2. Is there a difference in the number of mitoses between benign and malignant tumors?

ggbetweenstats(
  data = bc,
  x = Class,
  y = Mitoses,
  title = "Mitoses: Benign vs Malignant",
  messages = FALSE
)

##Insight: Malignant tumors have significantly more mitoses than benign ones (mean = 2.59 vs. 1.06, p = 1.84e-17).

##3. Is there a correlation between clump thickness and cell size?

ggscatterstats(
  data = bc,
  x = Cl.thickness,
  y = Cell.size,
  title = "Correlation: Clump Thickness vs Cell Size",
  messages = FALSE
)

## Registered S3 method overwritten by 'ggside':
##   method from   
##   +.gg   ggplot2

## `stat_xsidebin()` using `bins = 30`. Pick better value with `binwidth`.
## `stat_ysidebin()` using `bins = 30`. Pick better value with `binwidth`.

##Insight: There is a strong positive correlation between clump thickness and cell size (r = 0.64, p = 1.94e-83).
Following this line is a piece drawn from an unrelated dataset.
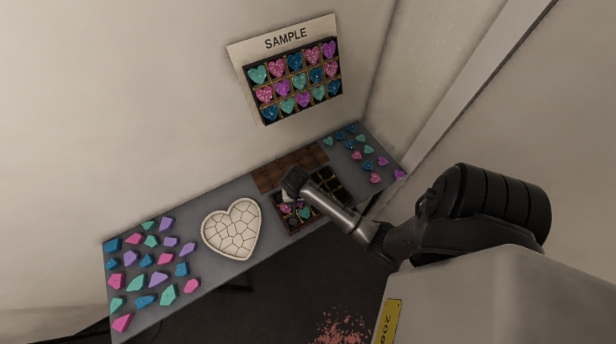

4. Is there a relationship between marginal adhesion and bare nuclei?

ggscatterstats(
  data = bc,
  x = Marg.adhesion,
  y = Bare.nuclei,
  title = "Correlation: Marginal Adhesion vs Bare Nuclei",
  messages = FALSE
)

## `stat_xsidebin()` using `bins = 30`. Pick better value with `binwidth`.
## `stat_ysidebin()` using `bins = 30`. Pick better value with `binwidth`.

##Insight: There is a strong positive relationship between marginal adhesion and bare nuclei. The Pearson correlation is 0.67, indicating that as marginal adhesion increases, bare nuclei tend to increase as well.
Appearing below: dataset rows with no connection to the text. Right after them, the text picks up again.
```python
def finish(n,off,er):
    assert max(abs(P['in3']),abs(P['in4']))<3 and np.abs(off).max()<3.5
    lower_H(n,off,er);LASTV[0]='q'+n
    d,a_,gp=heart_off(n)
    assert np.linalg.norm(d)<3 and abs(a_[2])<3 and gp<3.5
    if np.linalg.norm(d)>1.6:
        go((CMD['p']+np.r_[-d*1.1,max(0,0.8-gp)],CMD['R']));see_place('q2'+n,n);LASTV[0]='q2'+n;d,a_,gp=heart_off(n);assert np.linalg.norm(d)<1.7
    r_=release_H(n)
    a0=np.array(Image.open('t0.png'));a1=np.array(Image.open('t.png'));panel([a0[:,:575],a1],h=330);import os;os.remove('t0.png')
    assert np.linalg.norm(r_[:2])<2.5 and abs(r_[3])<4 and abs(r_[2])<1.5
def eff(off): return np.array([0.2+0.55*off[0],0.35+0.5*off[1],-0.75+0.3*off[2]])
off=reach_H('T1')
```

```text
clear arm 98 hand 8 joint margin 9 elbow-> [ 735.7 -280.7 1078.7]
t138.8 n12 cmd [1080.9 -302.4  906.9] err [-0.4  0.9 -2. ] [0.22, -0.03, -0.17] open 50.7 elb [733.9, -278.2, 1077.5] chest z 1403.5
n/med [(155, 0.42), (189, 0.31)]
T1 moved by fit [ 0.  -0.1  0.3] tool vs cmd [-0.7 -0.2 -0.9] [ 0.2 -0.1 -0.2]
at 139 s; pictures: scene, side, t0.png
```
5. How strongly are cell shape and cell size related?

ggscatterstats(
  data = bc,
  x = Cell.shape,
  y = Cell.size,
  title = "Correlation: Cell Shape vs Cell Size",
  messages = FALSE
)

## `stat_xsidebin()` using `bins = 30`. Pick better value with `binwidth`.
## `stat_ysidebin()` using `bins = 30`. Pick better value with `binwidth`.
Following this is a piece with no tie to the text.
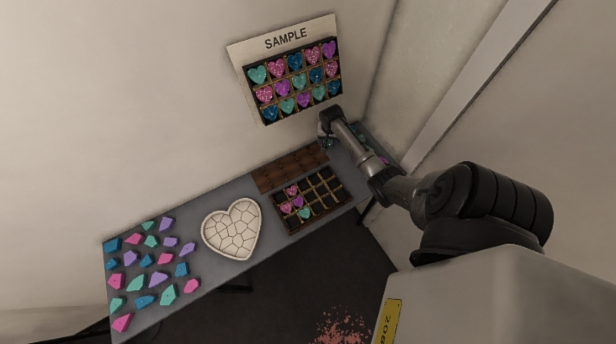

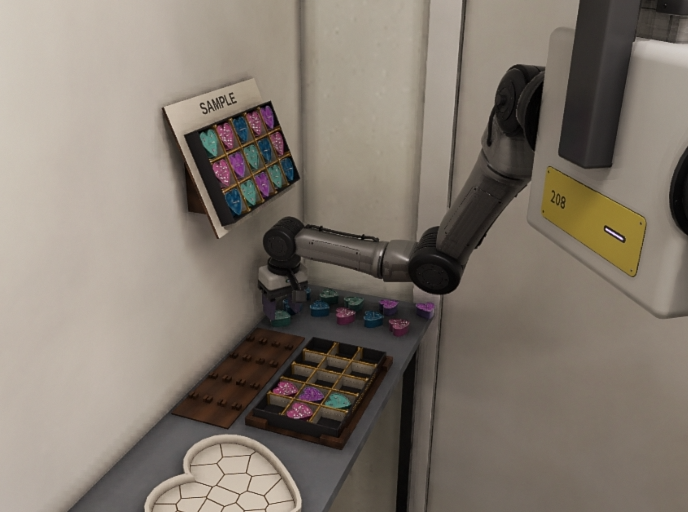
##Insight: Cell shape and cell size are very strongly related. The Pearson correlation is 0.91, which indicates a very strong positive relationship, meaning that as cell shape increases, cell size also tends to increase significantly.

##Analysis and Conclusion

###The exploratory data analysis reveals strong and statistically significant positive correlations between several key cellular features. Most notably, cell shape and cell size exhibit a very strong correlation (r = 0.91), while clump thickness and cell size show a moderately strong correlation (r = 0.64). In both cases, the relationships are highly significant, with p-values far below conventional thresholds, indicating that these patterns are not due to random chance.

###These findings suggest that as cell shape or clump thickness increases, cell size also tends to increase. The strong alignment of data points along the regression lines in both plots highlights consistent linear trends. This implies that the features may reflect interconnected biological processes—such as cellular growth, structure, and potential abnormality—that are important in medical diagnostics, particularly in identifying or classifying tumor cells.

###However, the presence of such strong correlations, especially between cell shape and size, also suggests potential multicollinearity if these features are used together in predictive modeling. This could affect the interpretability and performance of machine learning models. Therefore, it’s recommended to consider feature selection or dimensionality reduction techniques (e.g., PCA) during model development to avoid redundancy while retaining predictive power.

###In conclusion, the identified relationships not only highlight biologically meaningful associations in the dataset but also provide important guidance for building more robust and interpretable models in subsequent analysis.